Sardas são cadeias de pequenos grãos orientados aleatoriamente que aparecem na superfície e subsuperfície de peças fundidas por solidificação direcional (DS) ou monocristal (SX). Elas são causadas por convecção termossolutal durante a solidificação. À medida que a liga solidifica, elementos mais pesados (como W, Ta, Re) são rejeitados para o líquido, criando canais densos e ricos em soluto que podem afundar e formar "penachos" convectivos. Esses penachos refundem a estrutura dendrítica, levando à recristalização localizada e à formação de sardas. A resistência a este defeito está, portanto, ligada à composição da liga e ao gradiente de densidade resultante no líquido interdendrítico.
A propensão à formação de sardas é fortemente influenciada pelo teor de elementos refratários pesados. Ligas de gerações anteriores geralmente apresentam maior resistência inerente. Ligas SX de primeira geração como PWA 1480 e CMSX-2, que não contêm rênio (Re) e possuem níveis moderados de tungstênio (W) e tântalo (Ta), têm uma janela de processamento mais ampla e menor tendência à formação de sardas. A busca por maior capacidade de temperatura levou à adição de Re em ligas de segunda geração (por exemplo, PWA 1484, CMSX-4, René N5), o que infelizmente aumentou a inversão de densidade e as tornou mais suscetíveis à formação de sardas, exigindo um controle de processo muito mais rigoroso durante a fundição por cera perdida a vácuo.
Para combater isso, ligas de gerações posteriores incorporaram estratégias de projeto para melhorar a fundibilidade. Exemplos-chave de ligas conhecidas por um melhor equilíbrio entre desempenho e resistência a sardas incluem:
CMSX-4®: Embora seja uma liga de 2ª geração contendo Re, tornou-se uma referência devido à extensa otimização de processo. Sua composição representa um compromisso cuidadosamente calibrado que permite uma produção confiável.
CMSX-10K® / CMSX-8: Essas ligas foram especificamente desenvolvidas com proporções modificadas de Ta/Re para reduzir a força motriz da instabilidade convectiva, melhorando a resistência a sardas em comparação com outras ligas de 3ª geração com alto teor de Re.
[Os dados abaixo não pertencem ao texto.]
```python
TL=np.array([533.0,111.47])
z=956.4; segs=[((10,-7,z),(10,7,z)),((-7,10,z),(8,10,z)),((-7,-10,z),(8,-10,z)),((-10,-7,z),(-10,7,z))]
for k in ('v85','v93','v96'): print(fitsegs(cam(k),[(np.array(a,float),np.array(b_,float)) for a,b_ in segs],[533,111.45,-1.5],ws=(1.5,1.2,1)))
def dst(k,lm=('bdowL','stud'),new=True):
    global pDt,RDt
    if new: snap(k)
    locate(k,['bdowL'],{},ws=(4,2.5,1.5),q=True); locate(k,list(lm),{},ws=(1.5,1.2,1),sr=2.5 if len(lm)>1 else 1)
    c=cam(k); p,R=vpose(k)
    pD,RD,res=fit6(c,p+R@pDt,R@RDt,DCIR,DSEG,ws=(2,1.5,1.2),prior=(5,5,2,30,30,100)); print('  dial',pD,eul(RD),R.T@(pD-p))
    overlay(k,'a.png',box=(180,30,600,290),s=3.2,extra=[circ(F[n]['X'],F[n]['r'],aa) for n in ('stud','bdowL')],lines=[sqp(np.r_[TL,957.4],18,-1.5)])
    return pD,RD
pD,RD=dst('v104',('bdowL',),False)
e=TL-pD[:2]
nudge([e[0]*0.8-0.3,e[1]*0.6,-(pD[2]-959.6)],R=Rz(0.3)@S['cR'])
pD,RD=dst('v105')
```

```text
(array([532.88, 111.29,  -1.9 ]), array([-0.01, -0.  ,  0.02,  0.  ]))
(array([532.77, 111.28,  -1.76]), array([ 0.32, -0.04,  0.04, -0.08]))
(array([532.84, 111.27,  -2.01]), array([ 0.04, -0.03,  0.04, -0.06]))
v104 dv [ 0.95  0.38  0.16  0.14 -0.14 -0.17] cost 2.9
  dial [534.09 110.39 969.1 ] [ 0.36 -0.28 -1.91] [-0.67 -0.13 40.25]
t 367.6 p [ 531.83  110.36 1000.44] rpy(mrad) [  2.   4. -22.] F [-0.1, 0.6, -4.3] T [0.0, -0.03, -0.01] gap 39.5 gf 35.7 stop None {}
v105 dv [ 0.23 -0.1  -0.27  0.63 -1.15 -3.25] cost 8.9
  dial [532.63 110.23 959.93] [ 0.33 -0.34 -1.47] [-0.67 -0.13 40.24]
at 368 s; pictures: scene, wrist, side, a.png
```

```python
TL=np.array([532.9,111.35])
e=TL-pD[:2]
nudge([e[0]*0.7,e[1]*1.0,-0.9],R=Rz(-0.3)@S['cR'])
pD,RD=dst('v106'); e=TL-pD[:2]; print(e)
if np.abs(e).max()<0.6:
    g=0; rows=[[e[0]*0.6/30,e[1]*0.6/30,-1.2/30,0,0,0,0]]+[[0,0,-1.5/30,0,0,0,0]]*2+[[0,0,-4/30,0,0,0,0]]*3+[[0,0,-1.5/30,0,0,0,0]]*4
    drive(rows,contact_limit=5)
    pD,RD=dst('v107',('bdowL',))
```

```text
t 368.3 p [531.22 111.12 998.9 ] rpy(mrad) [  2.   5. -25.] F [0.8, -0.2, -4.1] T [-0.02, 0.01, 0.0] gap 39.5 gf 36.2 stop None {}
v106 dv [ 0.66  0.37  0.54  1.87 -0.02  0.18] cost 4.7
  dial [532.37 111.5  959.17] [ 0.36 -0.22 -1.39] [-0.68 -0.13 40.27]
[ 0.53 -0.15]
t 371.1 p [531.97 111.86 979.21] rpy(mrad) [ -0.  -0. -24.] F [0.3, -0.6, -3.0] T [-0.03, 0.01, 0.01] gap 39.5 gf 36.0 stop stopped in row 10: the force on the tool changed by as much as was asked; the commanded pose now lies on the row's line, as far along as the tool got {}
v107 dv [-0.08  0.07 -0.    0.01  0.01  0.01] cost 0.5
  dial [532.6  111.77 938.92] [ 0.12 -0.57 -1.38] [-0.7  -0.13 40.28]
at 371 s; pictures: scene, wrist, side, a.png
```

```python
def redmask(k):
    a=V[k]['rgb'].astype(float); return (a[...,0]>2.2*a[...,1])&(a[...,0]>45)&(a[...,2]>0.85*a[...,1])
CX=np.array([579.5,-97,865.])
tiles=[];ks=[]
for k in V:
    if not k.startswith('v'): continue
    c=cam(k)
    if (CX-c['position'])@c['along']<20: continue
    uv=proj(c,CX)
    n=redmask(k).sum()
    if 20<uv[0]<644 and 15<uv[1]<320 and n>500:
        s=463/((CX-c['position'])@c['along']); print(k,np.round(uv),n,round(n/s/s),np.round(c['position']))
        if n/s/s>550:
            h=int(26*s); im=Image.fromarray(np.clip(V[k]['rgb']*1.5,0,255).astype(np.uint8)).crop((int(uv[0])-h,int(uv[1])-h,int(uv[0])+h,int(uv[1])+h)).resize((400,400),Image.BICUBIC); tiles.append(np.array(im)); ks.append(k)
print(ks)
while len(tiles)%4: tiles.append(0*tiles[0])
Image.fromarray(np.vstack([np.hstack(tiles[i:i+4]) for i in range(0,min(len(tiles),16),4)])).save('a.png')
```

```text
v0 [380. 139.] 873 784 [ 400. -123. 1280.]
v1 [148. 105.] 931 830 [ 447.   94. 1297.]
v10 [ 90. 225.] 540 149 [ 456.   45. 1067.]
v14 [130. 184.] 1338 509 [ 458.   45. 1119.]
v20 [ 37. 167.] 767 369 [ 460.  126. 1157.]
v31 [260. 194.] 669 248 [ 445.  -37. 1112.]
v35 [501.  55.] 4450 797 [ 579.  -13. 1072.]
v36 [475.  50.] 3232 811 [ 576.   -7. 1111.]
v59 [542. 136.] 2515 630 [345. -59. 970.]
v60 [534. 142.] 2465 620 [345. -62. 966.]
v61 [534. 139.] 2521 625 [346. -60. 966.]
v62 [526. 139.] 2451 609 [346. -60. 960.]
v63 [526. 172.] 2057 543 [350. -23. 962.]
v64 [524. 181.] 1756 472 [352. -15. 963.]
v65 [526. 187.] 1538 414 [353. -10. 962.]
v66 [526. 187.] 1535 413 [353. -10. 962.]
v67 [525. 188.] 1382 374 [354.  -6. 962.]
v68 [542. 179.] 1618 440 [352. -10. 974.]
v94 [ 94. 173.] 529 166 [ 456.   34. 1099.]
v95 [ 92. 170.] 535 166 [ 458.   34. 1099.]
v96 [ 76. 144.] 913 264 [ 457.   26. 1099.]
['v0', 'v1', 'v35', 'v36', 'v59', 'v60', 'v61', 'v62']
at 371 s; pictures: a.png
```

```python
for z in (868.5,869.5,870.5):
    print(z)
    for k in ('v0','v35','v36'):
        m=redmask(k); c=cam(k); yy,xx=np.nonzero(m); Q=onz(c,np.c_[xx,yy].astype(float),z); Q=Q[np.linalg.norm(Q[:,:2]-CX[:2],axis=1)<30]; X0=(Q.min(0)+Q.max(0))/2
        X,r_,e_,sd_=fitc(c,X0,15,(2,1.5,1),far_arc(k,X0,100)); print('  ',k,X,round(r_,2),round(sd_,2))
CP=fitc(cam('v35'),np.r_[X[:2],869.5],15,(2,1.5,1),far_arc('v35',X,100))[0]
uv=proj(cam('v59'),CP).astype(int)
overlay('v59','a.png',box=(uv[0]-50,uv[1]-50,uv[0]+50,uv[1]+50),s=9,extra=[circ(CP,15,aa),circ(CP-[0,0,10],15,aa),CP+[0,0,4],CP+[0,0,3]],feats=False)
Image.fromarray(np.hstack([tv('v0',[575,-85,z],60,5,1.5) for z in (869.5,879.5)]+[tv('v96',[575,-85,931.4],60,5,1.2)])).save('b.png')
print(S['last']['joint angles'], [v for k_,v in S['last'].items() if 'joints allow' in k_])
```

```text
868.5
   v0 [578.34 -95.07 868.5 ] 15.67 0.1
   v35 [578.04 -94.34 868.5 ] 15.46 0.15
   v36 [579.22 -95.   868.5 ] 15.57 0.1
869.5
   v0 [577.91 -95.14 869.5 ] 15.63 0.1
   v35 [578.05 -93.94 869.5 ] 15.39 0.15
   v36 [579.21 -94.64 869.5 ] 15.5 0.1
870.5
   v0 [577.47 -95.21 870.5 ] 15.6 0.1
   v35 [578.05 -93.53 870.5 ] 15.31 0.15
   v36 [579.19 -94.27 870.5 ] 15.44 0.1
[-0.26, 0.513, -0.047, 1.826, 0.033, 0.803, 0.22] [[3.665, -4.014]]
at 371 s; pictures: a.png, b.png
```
Ligas Contendo Rutênio (por exemplo, 4ª e 5ª Geração): A adição de Rutênio (Ru) em ligas como TMS-138 (4ª geração) e TMS-196 (5ª geração) não apenas melhora a estabilidade em altas temperaturas, mas também ajuda a suprimir a formação de fases topologicamente compactadas (TCP), influenciando indiretamente o caminho de solidificação para ser mais robusto contra defeitos.
Variantes com Baixo Re/Alto Ta: Algumas ligas derivadas são projetadas com menor teor de Re e maior teor de Ta para manter o desempenho enquanto reduzem significativamente a tendência à formação de sardas, tornando-as mais adequadas para componentes complexos de paredes finas em motores aerospaciais.
É fundamental notar que mesmo a liga mais resistente pode formar sardas sob condições de fundição inadequadas. A principal defesa é o controle preciso do gradiente térmico (G) e da taxa de retirada (V). Uma alta razão G/V é crucial para suprimir a convecção. Portanto, selecionar uma liga "mais tolerante" como a CMSX-4 ou uma variante especialmente projetada deve ser combinado com parâmetros otimizados de fundição SX e um projeto robusto de molde para produzir com sucesso peças sem defeitos para aplicações críticas.